Off The Wire
Trump, South Korea's Moon stress diplomacy for North Korea
WASHINGTON (Reuters) - U.S. President Donald Trump said on Thursday he would leave sanctions in place on North Korea as he and South Korean President Moon Jae-in discussed ways to get U.S.-North Korea nuclear talks back on track after a failed summit in Hanoi.
Trump, in Oval Office talks with Moon, left open the possibility of a third summit with Kim Jong Un but would not comment on whether he had communicated recently with the North Korean leader. The two men occasionally exchange letters.
North Korea, which has suspended nuclear tests and missile launches, has been pressing for sanctions relief but has not taken meaningful steps toward denuclearization. Little progress has been made between the United States and North Korea despite obvious good will between Trump and Kim.
Trump, asked by reporters whether he was prepared to ease some sanctions on North Korea, said he and Moon were discussing “certain humanitarian things” and the possibility of South Korea helping the North with food.
Of sanctions, he said, “We could always increase them, but I didn’t want to do that at this time.”
Moon said he does not view the Hanoi, Vietnam summit, held in February, as a failure, but part of a longer “process” with the North. Moon said he agrees with Trump on the “ultimate goal” of total denuclearization by North Korea.
“The important task that we face right now is to maintain the momentum of dialogue and also express the positive outlook regarding the third U.S.-North Korea summit to the international community, that this will be held in the near future,” Moon said.

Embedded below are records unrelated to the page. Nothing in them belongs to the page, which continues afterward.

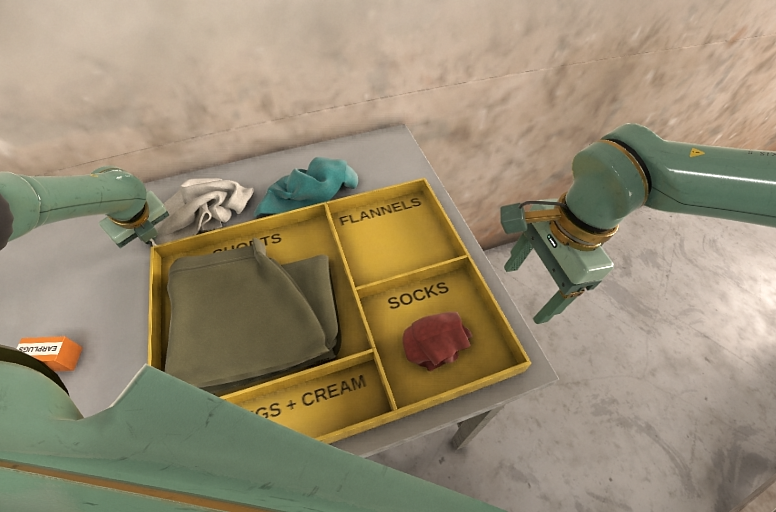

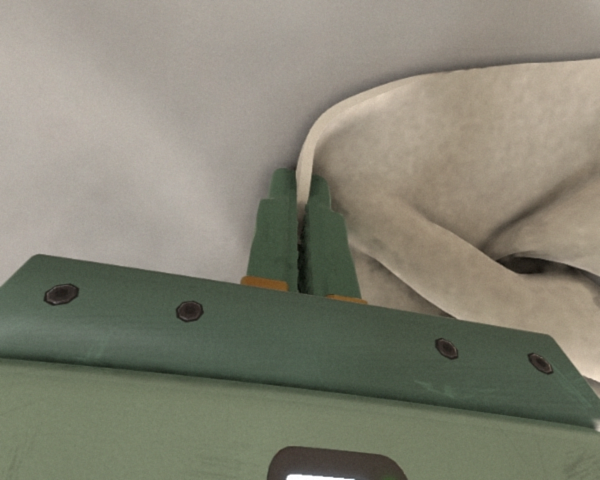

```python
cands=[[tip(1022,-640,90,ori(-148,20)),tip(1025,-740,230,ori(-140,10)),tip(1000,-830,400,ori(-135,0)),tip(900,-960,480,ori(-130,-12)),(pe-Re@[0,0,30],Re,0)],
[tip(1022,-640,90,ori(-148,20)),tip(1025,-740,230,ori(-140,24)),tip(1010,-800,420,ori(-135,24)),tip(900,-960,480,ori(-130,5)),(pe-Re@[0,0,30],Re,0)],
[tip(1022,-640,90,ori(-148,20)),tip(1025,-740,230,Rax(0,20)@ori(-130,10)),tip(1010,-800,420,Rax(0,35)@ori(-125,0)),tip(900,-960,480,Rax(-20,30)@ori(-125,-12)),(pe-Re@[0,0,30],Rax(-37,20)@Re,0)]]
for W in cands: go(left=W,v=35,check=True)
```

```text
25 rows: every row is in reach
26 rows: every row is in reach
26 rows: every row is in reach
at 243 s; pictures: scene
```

Moon arrived in Washington late on Wednesday and held talks with U.S. Secretary of State Mike Pompeo, Trump’s national security adviser John Bolton and Vice President Mike Pence before moving on to the White House.
Ahead of his trip, aides to Moon stressed the need to revive U.S.-North Korea talks as soon as possible after a second summit between Trump and Kim collapsed in Hanoi on Feb. 28.
Moon has put his political reputation on the line in encouraging negotiations between the United States and North Korea aimed at persuading Kim to give up a nuclear weapons program that now threatens the United States.
He has stressed the need to offer North Korea concessions to encourage negotiations, but Washington appears to have hardened its position against a phased approach sought by Pyongyang in which gradual steps would be rewarded with relief from punishing sanctions.
Trump said he was open to a step-by-step approach but would need to see the details.
“There are various smaller deals that maybe could happen. Things could happen. You could work out, step by step, pieces. But at this moment, we’re talking about the big deal. The big deal is we have to get rid of the nuclear weapons,” he said.
The Hanoi meeting collapsed amid conflicting demands by North Korea for sanctions relief and U.S. insistence on its complete denuclearization.
On Thursday, North Korean state media said Kim had told a meeting of the ruling Workers’ Party of Korea on Wednesday that he would push forward with efforts to make the economy more self sufficient “so as to deal a telling blow to the hostile forces who go with bloodshot eyes miscalculating that sanctions can bring (North Korea) to its knees.”
Last month, a senior North Korean official warned that Kim might rethink a moratorium on missile launches and nuclear tests in place since 2017 unless Washington makes concessions such as easing economic sanctions.
North Korea’s state media said on Wednesday that Kim had chaired a politburo meeting on Tuesday to discuss ways to make progress under the “prevailing tense situation.”
Pompeo said last week he was “confident” there would be a third summit between Trump and Kim and that while he did not have a timetable, he hoped it would be soon.
Kim and Moon met three times last year and Kim promised to visit South Korea in return for the South Korean leader’s visit to Pyongyang in September. Analysts say a fourth Kim-Moon meeting could help toward another meeting between Kim and Trump.
Moon’s top nuclear envoy Lee Do-hoon said on Friday that sanctions were necessary to deter North Korea from “making bad decisions” but could not solve all unresolved problems.
At a Senate hearing on Wednesday, Pompeo stressed that “core” U.N. sanctions would have to remain until North Korea’s complete denuclearization, but reiterated past statements that some easing might be possible if it took significant steps.